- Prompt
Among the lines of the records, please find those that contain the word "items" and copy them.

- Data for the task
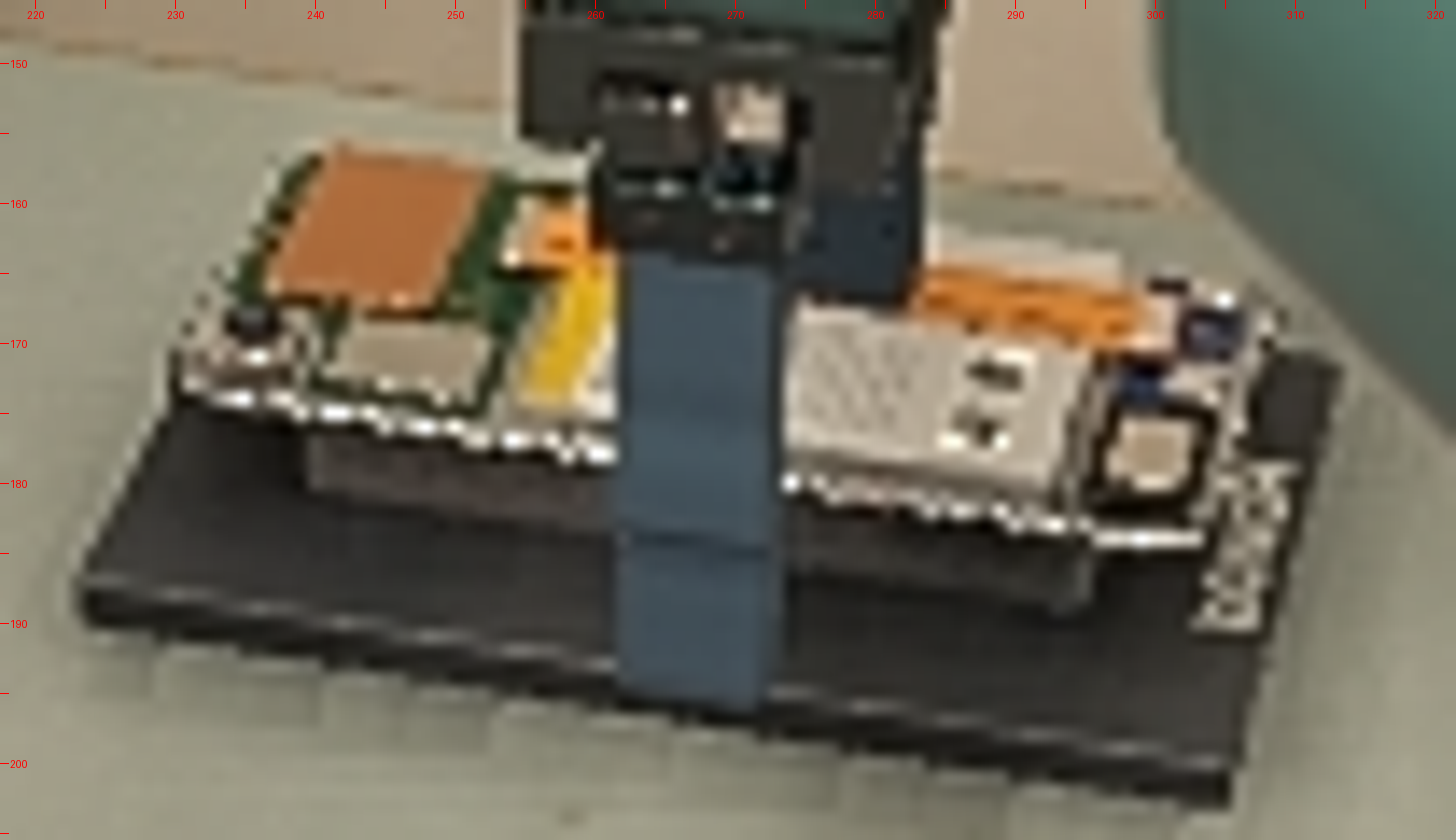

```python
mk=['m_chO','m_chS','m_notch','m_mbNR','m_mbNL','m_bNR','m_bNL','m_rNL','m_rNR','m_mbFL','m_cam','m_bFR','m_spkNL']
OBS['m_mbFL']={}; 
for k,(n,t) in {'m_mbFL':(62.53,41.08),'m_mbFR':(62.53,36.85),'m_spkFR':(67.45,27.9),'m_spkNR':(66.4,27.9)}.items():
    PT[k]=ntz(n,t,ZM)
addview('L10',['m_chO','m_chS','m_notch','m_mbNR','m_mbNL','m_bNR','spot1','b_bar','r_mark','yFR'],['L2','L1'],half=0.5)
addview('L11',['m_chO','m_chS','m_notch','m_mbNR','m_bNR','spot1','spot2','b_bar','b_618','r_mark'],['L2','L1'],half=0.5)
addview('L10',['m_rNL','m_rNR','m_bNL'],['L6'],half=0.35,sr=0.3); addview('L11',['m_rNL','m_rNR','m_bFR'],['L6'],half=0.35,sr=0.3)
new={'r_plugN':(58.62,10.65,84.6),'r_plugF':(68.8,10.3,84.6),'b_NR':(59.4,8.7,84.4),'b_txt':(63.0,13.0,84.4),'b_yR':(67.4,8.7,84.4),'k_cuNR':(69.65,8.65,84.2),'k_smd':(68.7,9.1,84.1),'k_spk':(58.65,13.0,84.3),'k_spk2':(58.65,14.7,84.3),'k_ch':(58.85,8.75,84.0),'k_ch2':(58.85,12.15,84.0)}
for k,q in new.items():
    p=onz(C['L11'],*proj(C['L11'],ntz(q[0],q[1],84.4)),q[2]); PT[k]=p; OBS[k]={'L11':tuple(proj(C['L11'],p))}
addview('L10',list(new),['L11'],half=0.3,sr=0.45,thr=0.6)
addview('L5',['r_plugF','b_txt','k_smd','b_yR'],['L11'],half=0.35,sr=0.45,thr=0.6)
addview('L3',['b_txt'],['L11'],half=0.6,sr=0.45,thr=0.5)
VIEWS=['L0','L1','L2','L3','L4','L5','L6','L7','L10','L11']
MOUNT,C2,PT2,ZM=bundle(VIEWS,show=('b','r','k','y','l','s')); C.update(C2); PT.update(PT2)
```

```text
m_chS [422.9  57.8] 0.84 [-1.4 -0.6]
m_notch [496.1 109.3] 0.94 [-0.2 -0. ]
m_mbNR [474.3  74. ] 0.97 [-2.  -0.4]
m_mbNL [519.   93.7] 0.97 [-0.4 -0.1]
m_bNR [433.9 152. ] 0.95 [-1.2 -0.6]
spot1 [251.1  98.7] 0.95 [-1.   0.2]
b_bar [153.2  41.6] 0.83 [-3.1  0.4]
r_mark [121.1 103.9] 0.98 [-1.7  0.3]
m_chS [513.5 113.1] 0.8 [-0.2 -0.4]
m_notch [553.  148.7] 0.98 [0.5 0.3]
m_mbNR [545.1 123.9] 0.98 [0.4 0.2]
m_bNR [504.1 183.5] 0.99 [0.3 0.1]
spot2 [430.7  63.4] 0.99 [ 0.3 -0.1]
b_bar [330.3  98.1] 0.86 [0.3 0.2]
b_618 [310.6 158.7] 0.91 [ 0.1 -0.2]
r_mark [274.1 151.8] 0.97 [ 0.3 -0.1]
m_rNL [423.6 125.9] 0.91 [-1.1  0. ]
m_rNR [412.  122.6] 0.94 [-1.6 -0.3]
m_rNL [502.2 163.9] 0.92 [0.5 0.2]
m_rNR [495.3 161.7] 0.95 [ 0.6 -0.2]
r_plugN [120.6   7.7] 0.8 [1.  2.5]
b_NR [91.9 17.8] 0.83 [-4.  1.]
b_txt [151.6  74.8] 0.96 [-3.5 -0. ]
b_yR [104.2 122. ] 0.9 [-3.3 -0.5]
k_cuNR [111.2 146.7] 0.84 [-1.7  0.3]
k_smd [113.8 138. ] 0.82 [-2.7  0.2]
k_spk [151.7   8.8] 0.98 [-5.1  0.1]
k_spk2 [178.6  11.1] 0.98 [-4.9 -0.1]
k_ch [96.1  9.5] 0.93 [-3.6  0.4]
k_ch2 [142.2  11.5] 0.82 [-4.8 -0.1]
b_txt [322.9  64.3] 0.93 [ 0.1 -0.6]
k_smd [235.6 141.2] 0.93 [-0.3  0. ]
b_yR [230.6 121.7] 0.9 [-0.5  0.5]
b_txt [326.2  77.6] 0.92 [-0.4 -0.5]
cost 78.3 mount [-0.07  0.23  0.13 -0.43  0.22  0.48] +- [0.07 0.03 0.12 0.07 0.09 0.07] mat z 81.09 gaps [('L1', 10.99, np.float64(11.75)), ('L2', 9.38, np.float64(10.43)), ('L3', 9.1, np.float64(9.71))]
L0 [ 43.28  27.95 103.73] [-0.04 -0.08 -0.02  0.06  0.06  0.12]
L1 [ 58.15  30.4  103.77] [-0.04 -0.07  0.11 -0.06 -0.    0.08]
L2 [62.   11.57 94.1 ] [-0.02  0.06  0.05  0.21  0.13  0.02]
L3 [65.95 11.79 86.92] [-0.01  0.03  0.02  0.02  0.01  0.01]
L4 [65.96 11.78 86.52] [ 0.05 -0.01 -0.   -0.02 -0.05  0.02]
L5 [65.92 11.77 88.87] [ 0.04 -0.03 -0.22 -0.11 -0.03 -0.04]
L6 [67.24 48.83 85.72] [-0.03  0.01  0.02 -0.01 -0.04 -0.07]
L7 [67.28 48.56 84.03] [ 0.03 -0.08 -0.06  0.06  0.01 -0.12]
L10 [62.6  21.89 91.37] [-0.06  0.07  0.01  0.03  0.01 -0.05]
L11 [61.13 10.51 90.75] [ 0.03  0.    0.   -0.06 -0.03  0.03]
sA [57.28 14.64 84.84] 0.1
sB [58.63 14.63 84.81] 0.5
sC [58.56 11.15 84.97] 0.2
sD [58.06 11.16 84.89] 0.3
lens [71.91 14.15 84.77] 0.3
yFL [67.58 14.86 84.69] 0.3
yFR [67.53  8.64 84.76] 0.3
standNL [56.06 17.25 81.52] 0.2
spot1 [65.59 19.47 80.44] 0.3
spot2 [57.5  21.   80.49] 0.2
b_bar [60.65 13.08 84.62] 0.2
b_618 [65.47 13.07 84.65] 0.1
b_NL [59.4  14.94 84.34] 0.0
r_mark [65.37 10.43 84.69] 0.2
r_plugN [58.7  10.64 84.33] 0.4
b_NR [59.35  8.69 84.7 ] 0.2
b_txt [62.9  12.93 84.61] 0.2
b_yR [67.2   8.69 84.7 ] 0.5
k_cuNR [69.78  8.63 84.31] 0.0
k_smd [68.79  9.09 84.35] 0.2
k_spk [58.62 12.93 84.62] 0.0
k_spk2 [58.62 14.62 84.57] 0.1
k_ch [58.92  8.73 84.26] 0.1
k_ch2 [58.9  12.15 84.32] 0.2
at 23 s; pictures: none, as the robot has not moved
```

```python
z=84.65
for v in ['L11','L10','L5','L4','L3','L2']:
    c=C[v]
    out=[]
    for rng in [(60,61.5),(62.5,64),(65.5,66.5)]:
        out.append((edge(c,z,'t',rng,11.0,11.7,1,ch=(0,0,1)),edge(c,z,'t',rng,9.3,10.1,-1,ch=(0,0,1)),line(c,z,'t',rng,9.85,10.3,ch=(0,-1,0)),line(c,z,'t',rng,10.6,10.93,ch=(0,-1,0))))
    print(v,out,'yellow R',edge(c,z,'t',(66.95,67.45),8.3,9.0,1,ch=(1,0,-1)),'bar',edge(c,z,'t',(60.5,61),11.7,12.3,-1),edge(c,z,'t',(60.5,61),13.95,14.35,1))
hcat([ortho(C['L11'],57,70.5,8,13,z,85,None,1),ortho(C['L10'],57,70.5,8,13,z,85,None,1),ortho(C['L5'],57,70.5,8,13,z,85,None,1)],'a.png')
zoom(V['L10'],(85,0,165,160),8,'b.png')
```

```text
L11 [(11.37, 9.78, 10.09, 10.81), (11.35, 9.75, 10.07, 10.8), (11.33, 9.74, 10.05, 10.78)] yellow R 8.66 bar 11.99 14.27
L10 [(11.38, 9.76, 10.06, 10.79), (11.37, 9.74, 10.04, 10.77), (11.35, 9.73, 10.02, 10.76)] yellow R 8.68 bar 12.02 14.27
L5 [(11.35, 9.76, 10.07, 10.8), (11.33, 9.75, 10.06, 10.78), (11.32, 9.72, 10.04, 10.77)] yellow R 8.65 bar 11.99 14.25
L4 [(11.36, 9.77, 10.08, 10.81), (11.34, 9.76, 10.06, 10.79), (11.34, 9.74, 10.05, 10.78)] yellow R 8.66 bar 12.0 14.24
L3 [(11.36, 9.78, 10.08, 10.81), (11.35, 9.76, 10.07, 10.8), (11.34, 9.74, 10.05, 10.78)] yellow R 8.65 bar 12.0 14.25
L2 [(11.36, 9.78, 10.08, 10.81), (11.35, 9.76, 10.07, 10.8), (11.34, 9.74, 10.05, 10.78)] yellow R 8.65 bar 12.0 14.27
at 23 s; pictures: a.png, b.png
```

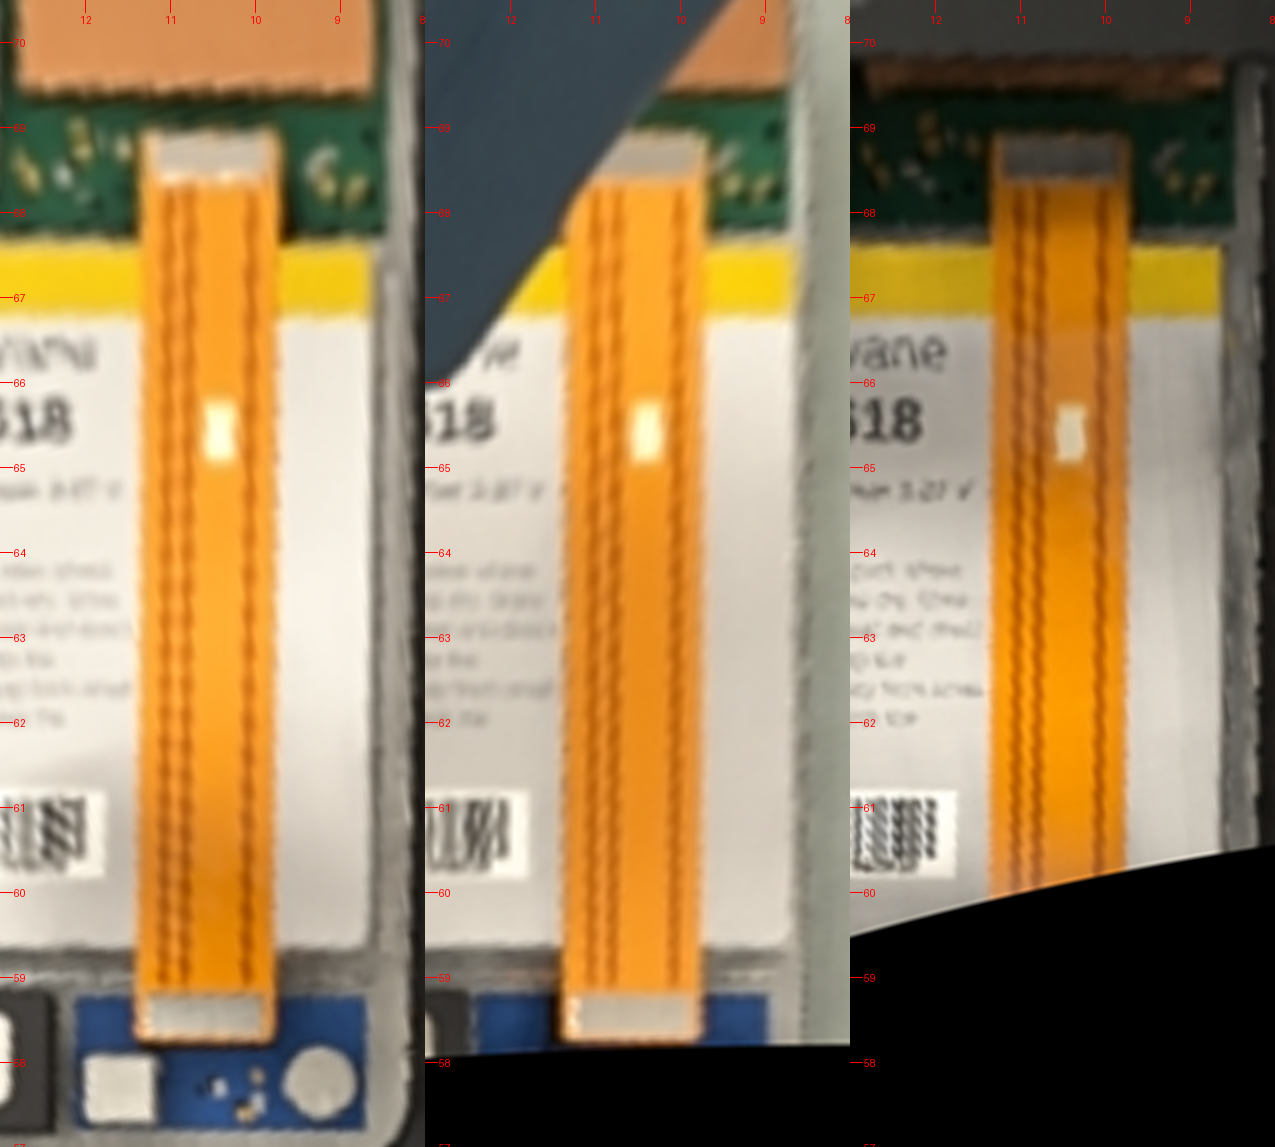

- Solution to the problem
for k,(n,t) in {'m_mbFL':(62.53,41.08),'m_mbFR':(62.53,36.85),'m_spkFR':(67.45,27.9),'m_spkNR':(66.4,27.9)}.items():
for k,q in new.items():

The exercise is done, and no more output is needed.